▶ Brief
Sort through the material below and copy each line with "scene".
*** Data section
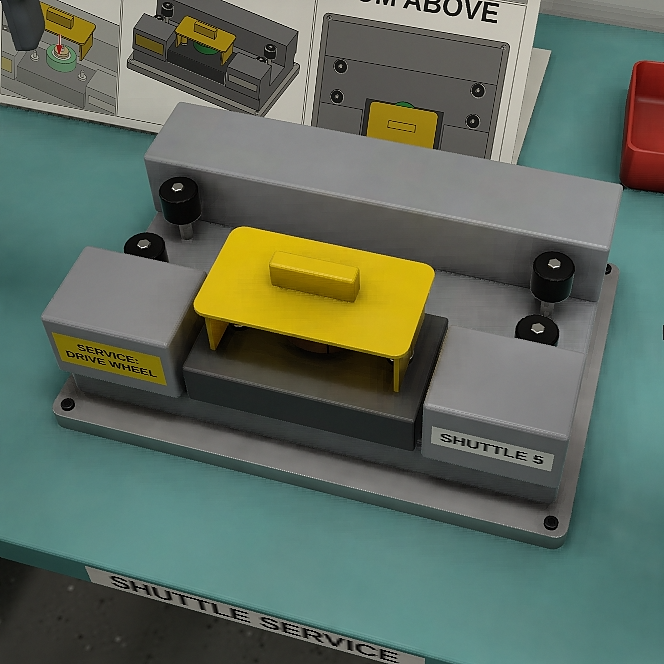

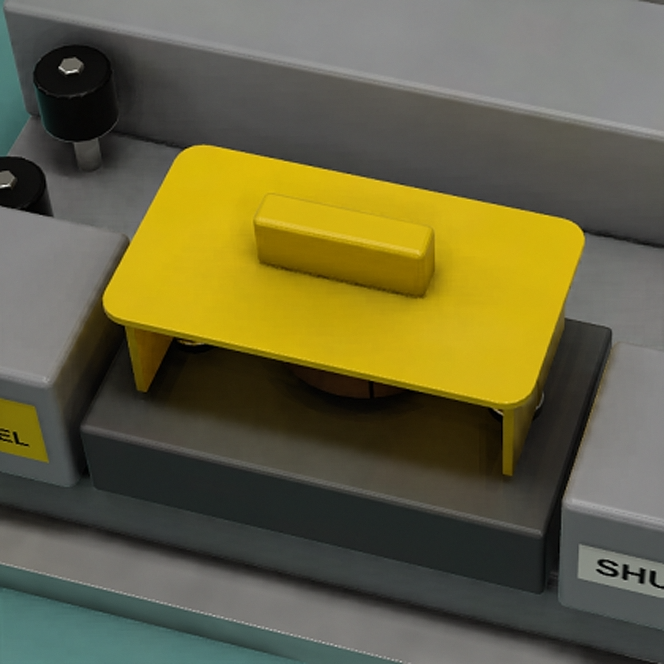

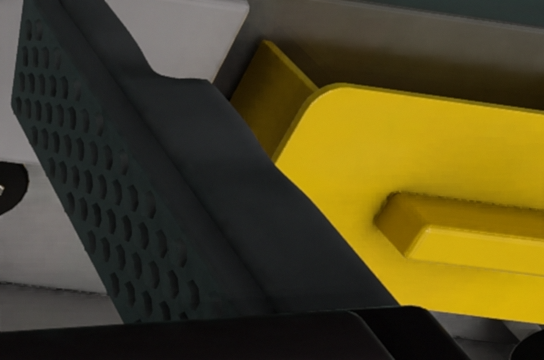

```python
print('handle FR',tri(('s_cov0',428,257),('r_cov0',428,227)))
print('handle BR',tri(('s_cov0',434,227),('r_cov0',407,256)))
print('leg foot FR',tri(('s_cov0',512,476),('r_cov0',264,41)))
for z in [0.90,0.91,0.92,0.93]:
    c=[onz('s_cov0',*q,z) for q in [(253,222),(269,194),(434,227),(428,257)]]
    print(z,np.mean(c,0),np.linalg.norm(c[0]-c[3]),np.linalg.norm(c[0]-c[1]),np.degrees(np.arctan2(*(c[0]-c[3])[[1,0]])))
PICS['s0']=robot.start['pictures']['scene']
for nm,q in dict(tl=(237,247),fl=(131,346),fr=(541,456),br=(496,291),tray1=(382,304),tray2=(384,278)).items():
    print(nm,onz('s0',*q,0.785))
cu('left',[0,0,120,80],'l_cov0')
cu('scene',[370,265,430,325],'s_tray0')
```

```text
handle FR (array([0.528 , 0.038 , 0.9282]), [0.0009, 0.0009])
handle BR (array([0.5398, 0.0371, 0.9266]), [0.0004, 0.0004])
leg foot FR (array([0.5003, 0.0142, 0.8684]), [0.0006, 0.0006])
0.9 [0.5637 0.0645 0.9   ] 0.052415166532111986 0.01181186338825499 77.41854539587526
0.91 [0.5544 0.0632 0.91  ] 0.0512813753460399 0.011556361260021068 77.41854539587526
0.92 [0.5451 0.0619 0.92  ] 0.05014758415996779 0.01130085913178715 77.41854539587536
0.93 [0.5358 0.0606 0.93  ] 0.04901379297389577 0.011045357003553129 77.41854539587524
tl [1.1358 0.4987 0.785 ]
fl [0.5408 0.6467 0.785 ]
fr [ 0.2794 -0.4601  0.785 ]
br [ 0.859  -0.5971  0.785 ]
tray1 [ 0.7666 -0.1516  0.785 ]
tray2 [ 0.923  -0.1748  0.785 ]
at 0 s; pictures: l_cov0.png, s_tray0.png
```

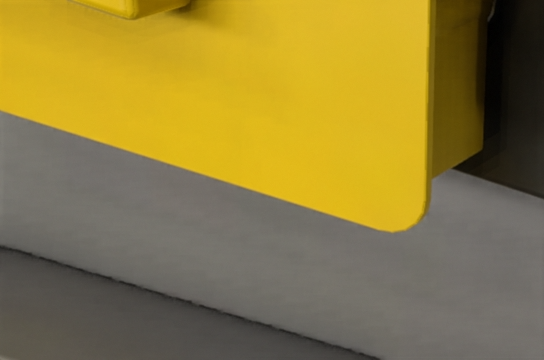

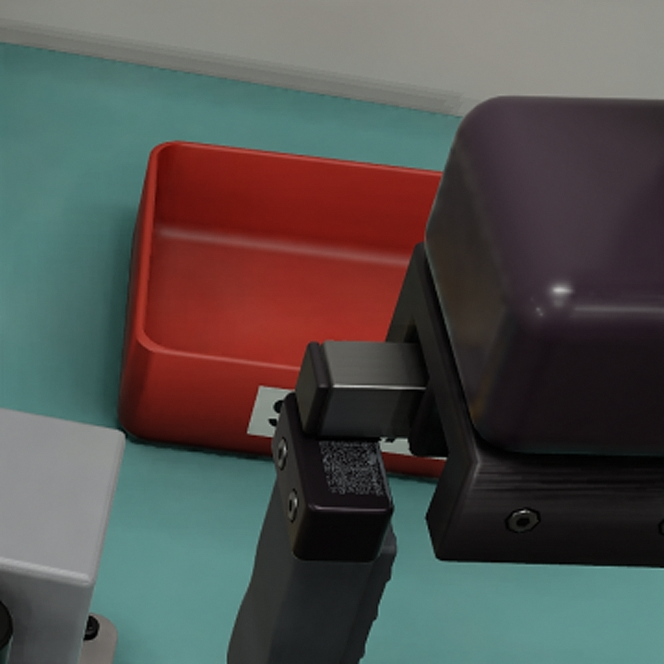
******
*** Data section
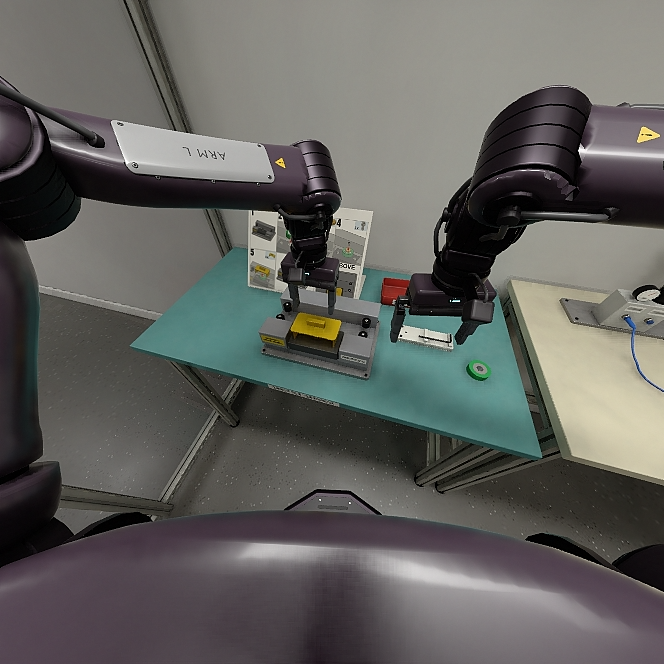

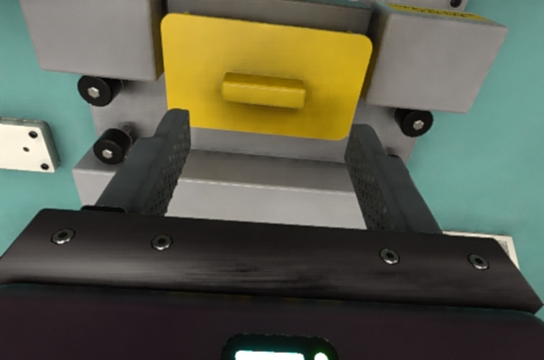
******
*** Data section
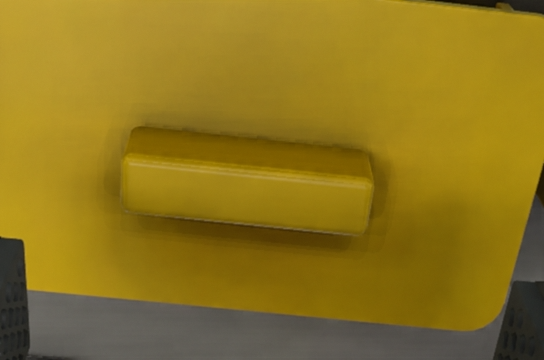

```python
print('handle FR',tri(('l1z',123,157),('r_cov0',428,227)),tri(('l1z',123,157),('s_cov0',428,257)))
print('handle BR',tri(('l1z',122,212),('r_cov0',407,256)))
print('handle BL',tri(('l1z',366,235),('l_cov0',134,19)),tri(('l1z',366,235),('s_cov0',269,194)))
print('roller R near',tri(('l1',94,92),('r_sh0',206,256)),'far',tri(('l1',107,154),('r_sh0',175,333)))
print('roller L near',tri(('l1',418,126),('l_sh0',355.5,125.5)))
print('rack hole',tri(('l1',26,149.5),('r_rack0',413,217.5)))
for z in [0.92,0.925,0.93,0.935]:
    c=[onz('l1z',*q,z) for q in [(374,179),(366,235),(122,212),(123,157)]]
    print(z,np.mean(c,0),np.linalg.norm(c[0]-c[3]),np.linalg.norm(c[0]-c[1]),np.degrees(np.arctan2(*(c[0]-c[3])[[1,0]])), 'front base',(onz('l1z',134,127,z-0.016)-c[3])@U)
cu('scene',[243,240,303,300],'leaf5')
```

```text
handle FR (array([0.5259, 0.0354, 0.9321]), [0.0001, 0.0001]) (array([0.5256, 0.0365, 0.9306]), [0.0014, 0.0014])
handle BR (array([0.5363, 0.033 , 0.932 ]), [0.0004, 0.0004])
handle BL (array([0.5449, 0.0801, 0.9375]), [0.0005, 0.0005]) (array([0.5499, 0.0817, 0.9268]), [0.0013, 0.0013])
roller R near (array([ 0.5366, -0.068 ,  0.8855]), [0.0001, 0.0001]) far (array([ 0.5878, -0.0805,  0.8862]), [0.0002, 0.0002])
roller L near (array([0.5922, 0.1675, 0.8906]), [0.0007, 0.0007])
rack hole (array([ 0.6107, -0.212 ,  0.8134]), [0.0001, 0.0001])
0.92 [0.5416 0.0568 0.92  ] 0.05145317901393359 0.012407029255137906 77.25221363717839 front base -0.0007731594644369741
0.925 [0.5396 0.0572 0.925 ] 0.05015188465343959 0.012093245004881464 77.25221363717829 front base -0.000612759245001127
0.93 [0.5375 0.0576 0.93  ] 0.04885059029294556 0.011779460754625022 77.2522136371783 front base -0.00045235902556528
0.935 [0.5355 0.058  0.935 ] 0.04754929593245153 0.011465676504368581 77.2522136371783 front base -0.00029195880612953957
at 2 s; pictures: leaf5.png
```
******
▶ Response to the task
PICS['s0']=robot.start['pictures']['scene']
cu('scene',[370,265,430,325],'s_tray0')
cu('scene',[243,240,303,300],'leaf5')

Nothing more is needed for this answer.